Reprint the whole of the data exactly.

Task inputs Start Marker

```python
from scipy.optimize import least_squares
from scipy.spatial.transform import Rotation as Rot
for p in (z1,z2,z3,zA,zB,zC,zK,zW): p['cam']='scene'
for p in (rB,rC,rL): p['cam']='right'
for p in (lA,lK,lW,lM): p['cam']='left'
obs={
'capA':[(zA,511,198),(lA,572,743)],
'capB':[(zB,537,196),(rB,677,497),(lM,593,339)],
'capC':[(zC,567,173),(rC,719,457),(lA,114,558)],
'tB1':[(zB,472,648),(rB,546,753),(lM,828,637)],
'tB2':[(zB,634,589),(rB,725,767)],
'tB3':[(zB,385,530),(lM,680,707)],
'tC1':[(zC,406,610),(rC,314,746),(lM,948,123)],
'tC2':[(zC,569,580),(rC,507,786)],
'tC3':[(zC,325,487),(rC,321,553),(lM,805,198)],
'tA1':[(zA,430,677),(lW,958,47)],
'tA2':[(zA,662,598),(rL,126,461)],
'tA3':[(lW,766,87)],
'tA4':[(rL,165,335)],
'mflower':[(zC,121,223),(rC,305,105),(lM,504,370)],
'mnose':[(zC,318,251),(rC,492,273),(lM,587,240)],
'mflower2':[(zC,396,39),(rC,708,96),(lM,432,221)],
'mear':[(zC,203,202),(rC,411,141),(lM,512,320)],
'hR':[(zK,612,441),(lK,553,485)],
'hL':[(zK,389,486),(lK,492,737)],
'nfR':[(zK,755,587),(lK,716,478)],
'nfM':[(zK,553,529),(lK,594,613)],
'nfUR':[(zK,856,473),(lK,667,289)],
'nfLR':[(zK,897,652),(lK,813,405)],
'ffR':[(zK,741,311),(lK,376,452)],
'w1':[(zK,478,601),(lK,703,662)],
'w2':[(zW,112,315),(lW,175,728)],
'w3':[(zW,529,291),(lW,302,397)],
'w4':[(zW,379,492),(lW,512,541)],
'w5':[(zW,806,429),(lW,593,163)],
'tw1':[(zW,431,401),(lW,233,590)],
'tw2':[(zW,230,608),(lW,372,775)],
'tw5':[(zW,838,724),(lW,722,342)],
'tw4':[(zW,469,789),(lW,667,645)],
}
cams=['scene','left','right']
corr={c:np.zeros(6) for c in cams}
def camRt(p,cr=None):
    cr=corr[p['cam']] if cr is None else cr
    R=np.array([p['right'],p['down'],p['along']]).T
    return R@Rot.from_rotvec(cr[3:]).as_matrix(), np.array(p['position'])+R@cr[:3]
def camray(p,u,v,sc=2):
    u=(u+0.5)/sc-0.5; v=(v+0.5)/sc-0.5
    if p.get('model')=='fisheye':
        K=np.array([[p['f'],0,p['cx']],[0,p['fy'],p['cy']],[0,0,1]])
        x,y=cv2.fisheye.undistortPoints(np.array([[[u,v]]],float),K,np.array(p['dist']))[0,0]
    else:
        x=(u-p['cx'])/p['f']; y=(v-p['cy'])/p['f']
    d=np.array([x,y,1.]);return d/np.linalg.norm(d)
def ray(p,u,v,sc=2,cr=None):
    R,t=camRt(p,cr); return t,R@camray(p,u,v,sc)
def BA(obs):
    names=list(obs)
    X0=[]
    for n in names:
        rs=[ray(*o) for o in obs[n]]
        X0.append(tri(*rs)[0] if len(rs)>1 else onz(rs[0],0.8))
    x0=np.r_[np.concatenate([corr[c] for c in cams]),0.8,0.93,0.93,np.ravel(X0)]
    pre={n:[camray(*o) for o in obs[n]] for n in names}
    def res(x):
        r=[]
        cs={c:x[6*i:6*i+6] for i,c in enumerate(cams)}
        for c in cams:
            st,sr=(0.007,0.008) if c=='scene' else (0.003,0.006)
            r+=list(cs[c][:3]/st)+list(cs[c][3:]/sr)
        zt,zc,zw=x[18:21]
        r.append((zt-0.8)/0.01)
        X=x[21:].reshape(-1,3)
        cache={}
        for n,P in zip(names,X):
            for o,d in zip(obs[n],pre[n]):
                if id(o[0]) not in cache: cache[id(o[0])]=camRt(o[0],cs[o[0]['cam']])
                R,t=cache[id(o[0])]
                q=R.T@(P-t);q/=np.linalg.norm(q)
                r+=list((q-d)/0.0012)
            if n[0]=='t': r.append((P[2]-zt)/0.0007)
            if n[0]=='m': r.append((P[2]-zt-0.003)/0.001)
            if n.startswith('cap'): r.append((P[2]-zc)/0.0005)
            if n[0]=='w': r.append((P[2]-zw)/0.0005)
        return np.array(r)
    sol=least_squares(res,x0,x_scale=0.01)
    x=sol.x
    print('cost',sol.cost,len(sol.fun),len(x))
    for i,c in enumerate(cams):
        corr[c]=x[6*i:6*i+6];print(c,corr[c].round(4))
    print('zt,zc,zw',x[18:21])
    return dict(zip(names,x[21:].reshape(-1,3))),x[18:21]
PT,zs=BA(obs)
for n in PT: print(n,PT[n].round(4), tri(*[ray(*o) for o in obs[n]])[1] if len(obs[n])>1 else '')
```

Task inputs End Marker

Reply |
```python
from scipy.optimize import least_squares
from scipy.spatial.transform import Rotation as Rot
for p in (z1,z2,z3,zA,zB,zC,zK,zW): p['cam']='scene'
for p in (rB,rC,rL): p['cam']='right'
for p in (lA,lK,lW,lM): p['cam']='left'
obs={
'capA':[(zA,511,198),(lA,572,743)],
'capB':[(zB,537,196),(rB,677,497),(lM,593,339)],
'capC':[(zC,567,173),(rC,719,457),(lA,114,558)],
'tB1':[(zB,472,648),(rB,546,753),(lM,828,637)],
'tB2':[(zB,634,589),(rB,725,767)],
'tB3':[(zB,385,530),(lM,680,707)],
'tC1':[(zC,406,610),(rC,314,746),(lM,948,123)],
'tC2':[(zC,569,580),(rC,507,786)],
'tC3':[(zC,325,487),(rC,321,553),(lM,805,198)],
'tA1':[(zA,430,677),(lW,958,47)],
'tA2':[(zA,662,598),(rL,126,461)],
'tA3':[(lW,766,87)],
'tA4':[(rL,165,335)],
'mflower':[(zC,121,223),(rC,305,105),(lM,504,370)],
'mnose':[(zC,318,251),(rC,492,273),(lM,587,240)],
'mflower2':[(zC,396,39),(rC,708,96),(lM,432,221)],
'mear':[(zC,203,202),(rC,411,141),(lM,512,320)],
'hR':[(zK,612,441),(lK,553,485)],
'hL':[(zK,389,486),(lK,492,737)],
'nfR':[(zK,755,587),(lK,716,478)],
'nfM':[(zK,553,529),(lK,594,613)],
'nfUR':[(zK,856,473),(lK,667,289)],
'nfLR':[(zK,897,652),(lK,813,405)],
'ffR':[(zK,741,311),(lK,376,452)],
'w1':[(zK,478,601),(lK,703,662)],
'w2':[(zW,112,315),(lW,175,728)],
'w3':[(zW,529,291),(lW,302,397)],
'w4':[(zW,379,492),(lW,512,541)],
'w5':[(zW,806,429),(lW,593,163)],
'tw1':[(zW,431,401),(lW,233,590)],
'tw2':[(zW,230,608),(lW,372,775)],
'tw5':[(zW,838,724),(lW,722,342)],
'tw4':[(zW,469,789),(lW,667,645)],
}
cams=['scene','left','right']
corr={c:np.zeros(6) for c in cams}
def camRt(p,cr=None):
    cr=corr[p['cam']] if cr is None else cr
    R=np.array([p['right'],p['down'],p['along']]).T
    return R@Rot.from_rotvec(cr[3:]).as_matrix(), np.array(p['position'])+R@cr[:3]
def camray(p,u,v,sc=2):
    u=(u+0.5)/sc-0.5; v=(v+0.5)/sc-0.5
    if p.get('model')=='fisheye':
        K=np.array([[p['f'],0,p['cx']],[0,p['fy'],p['cy']],[0,0,1]])
        x,y=cv2.fisheye.undistortPoints(np.array([[[u,v]]],float),K,np.array(p['dist']))[0,0]
    else:
        x=(u-p['cx'])/p['f']; y=(v-p['cy'])/p['f']
    d=np.array([x,y,1.]);return d/np.linalg.norm(d)
def ray(p,u,v,sc=2,cr=None):
    R,t=camRt(p,cr); return t,R@camray(p,u,v,sc)
def BA(obs):
    names=list(obs)
    X0=[]
    for n in names:
        rs=[ray(*o) for o in obs[n]]
        X0.append(tri(*rs)[0] if len(rs)>1 else onz(rs[0],0.8))
    x0=np.r_[np.concatenate([corr[c] for c in cams]),0.8,0.93,0.93,np.ravel(X0)]
    pre={n:[camray(*o) for o in obs[n]] for n in names}
    def res(x):
        r=[]
        cs={c:x[6*i:6*i+6] for i,c in enumerate(cams)}
        for c in cams:
            st,sr=(0.007,0.008) if c=='scene' else (0.003,0.006)
            r+=list(cs[c][:3]/st)+list(cs[c][3:]/sr)
        zt,zc,zw=x[18:21]
        r.append((zt-0.8)/0.01)
        X=x[21:].reshape(-1,3)
        cache={}
        for n,P in zip(names,X):
            for o,d in zip(obs[n],pre[n]):
                if id(o[0]) not in cache: cache[id(o[0])]=camRt(o[0],cs[o[0]['cam']])
                R,t=cache[id(o[0])]
                q=R.T@(P-t);q/=np.linalg.norm(q)
                r+=list((q-d)/0.0012)
            if n[0]=='t': r.append((P[2]-zt)/0.0007)
            if n[0]=='m': r.append((P[2]-zt-0.003)/0.001)
            if n.startswith('cap'): r.append((P[2]-zc)/0.0005)
            if n[0]=='w': r.append((P[2]-zw)/0.0005)
        return np.array(r)
    sol=least_squares(res,x0,x_scale=0.01)
    x=sol.x
    print('cost',sol.cost,len(sol.fun),len(x))
    for i,c in enumerate(cams):
        corr[c]=x[6*i:6*i+6];print(c,corr[c].round(4))
    print('zt,zc,zw',x[18:21])
    return dict(zip(names,x[21:].reshape(-1,3))),x[18:21]
PT,zs=BA(obs)
for n in PT: print(n,PT[n].round(4), tri(*[ray(*o) for o in obs[n]])[1] if len(obs[n])>1 else '')
```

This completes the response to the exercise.